Beyond the basic training you received at MortgageFieldServices.com, let’s discuss how to keep our clients happy.
These things set NMFS apart and are most appreciated by our clients.
Staring at our photos.
Do not provide less than (8) eight photos.
- Front
- Front Left Side
- Front Right Side
- Street Sign
- Address
- Neighborhood
- (2) Occupancy Indicators
These are the bare minimum.
Always take your photos first before approaching the front door.
That way, if the homeowners come out and get all huffy because they are behind on their payments and ask us to leave, we already have all of our photos.
These are the photos that set NMFS apart from our competitors and help ensure that we continue to receive inspections.
Price is one thing, but if clients really like our photos, they will continue to pay above-average fees.
Our front photos should be corner-to-corner with a little airspace on the sides. They need to be of the front of the house, as straight on as possible.

Front Left / Front Right
Some inspectors think that this means, after they stand there taking their front photo, they remain there, turn a little to the left and right, and take photos of the front right or left.
This is NOT how we do it.
A Front Left/Right means from the front, down the side. You need to move your body to take the following photos. Like these:

This provides a better representation of what the property looks like. Label it; Side View.

Street Signs
Street Signs are a biggy and one of the most complained about photos. They can’t read the photos!
Street sign photos should focus on the sign itself, not the cars parked down the street or the houses in the neighborhood; we need better street sign photos.
There should be no more than a 2′ x 2′ area of the street sign, and if it sits on top of a stop sign, maybe no more than half the stop sign.


Address Photos
Address Marker photos should be all about the address. If on the house, mailbox, curb, or anywhere else, take a 2′ x 2′ photo of the numbers and a little outside of the numbers to show where it is located.

Neighborhood Photos
Neighborhood, Street Scene, Street View, all mean the same thing. While in the front of the house, stand in the middle of the street and point down either end. Some inspectors focus on the middle of the street and slightly right or left to show what the houses look like for a better neighborhood view.
Occupancy Photos
You know what occupancy photos are: those are the car in the driveway, the cat in the window, kids’ bikes on the lawn, trash cans set to the curb as everyone else, water hose, grass cut, personal items, rocking chair, porch light on, etc. Whatever it is that you are seeing that makes you feel it is occupied, take a couple of photos of that!
GPS Photos
We need a GPS photo! Android users, easy. Open your inspection and tap the Images tab on your phone app. It will then give you the option to choose Camera or GPS. iPhone users hit your Photos button or Camera, or whatever it is called, the tab down at the bottom, click that, and you will see outside of the framed photo, the word Menu, or Done, or some icon. Play around with it, but we need that GPS photo. It shows your location with a blue dot in the middle with the address and coordinates already on it. Just hit the Take Screen Shot button. Label it House/Address or something.

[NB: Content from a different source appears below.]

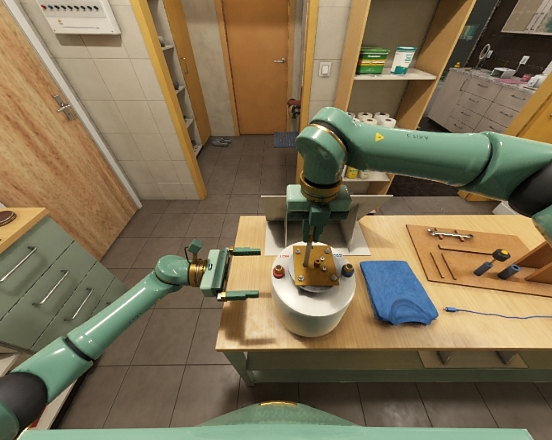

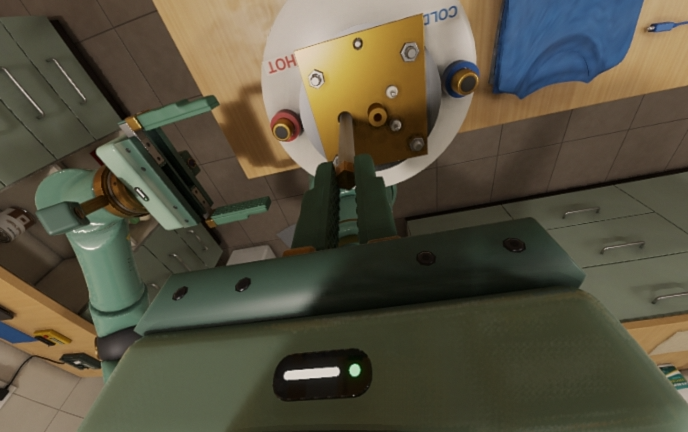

All of our clients require this photo, and maybe in a few years, they’ll give us a label that says GPS.
What we MUST stop doing, urgently, is taking the same photos, 5 or 6 times to fulfill your number requirement of photos. This is lame thinking. We need 8-10 UNIQUE photos, not the same photo repeated over and over. What good does that do for anyone? What it does is make our clients think we are morons. Who does that? We need unique photos!
ECD’s
Estimated Completion Date. NMFS started providing these services over two years ago. NMFS are pioneers in the industry when it comes to ECD’s. When we first started providing ECD’s the inspector had to log into their IA account online, as we do now, but back then the inspector had to write the words ECD: x/x/x for the date and then click the button to send it to that particular manager. On each individual inspection, one by one. That was a real pain. On our side, we had to then forward all those emails, one by one to our clients. This took hours each day.
Now, in 2025 InspectorADE built us a module that all companies can use, and they call it ECD Tools. The process is extremely simple and only takes two seconds. We all know how to provide an ECD. But Why?
NMFS is what they call a Super Regional. Any company that can provide services for 8 states or more is called a Super Regional. We are in 42 states. The average fee for these inspections nationwide is about $4 per inspection. NMFS has a policy to pay no less than $6 per inspection. We can keep getting our inspections as long as we tell our clients WHEN we will submit the inspection. You guys already know the rules, but you need to know the reasons why.
When created by the inspector, the ECD will automatically send this notification directly to the client. (That is why we want you to refrain from also providing a comment. ) We just want the calendar date. Our clients, in turn, forward your email that is automatically generated to their clients, the actual mortgage company, and the bank. When we miss an ECD, everyone up the chain gets in trouble. Don’t miss an ECD.
But the “why” can be explained simply: This is how we stay in business. In fact, four of our major clients will now reassign an inspection after 3 days or on the due date if it does not have an ECD. This industrywide requirement has really worked out to the benefit of NMFS. Except when the tables are turned, and they take and reassign our inspections because we failed to provide an ECD. That is taking money from our business and will not be tolerated. If an inspector has no thoughts about losing money for NMFS, then we have to let those inspectors go for the sake of those who earn their livelihood doing inspections.
InspectorADE Communication
The preferred method of communication with our inspectors and back to our staff is using the Comments section found on each inspection. Open it online on InspectorADE.com and click on the Info/Comments tab.
Use this to communicate with the NMFS Staff. Sending us individual texts or emails only goes to the person you sent it to, but this is not a good way to communicate. My entire staff needs to see your comment, and this documents what you want to say to us so that it is a permanent record. We can communicate to our inspectors using InspectorADE.com in one or all of three different ways.

But let me tell you this about the texts sent to you from us as we communicate using the text box. When you receive a text message that we send to you through the InspectorADE text system, you must not reply to it. They go nowhere. Have you replied to one of our texts and wondered why we are not responding? It doesn’t work that way. Those texts you receive from InspectorADE are sent from a non-reply addresses. We never see them. If you want to reply to a text, you must enter our phone numbers and reply that way. But they go nowhere if you try to respond to our texts from within InspectorADE.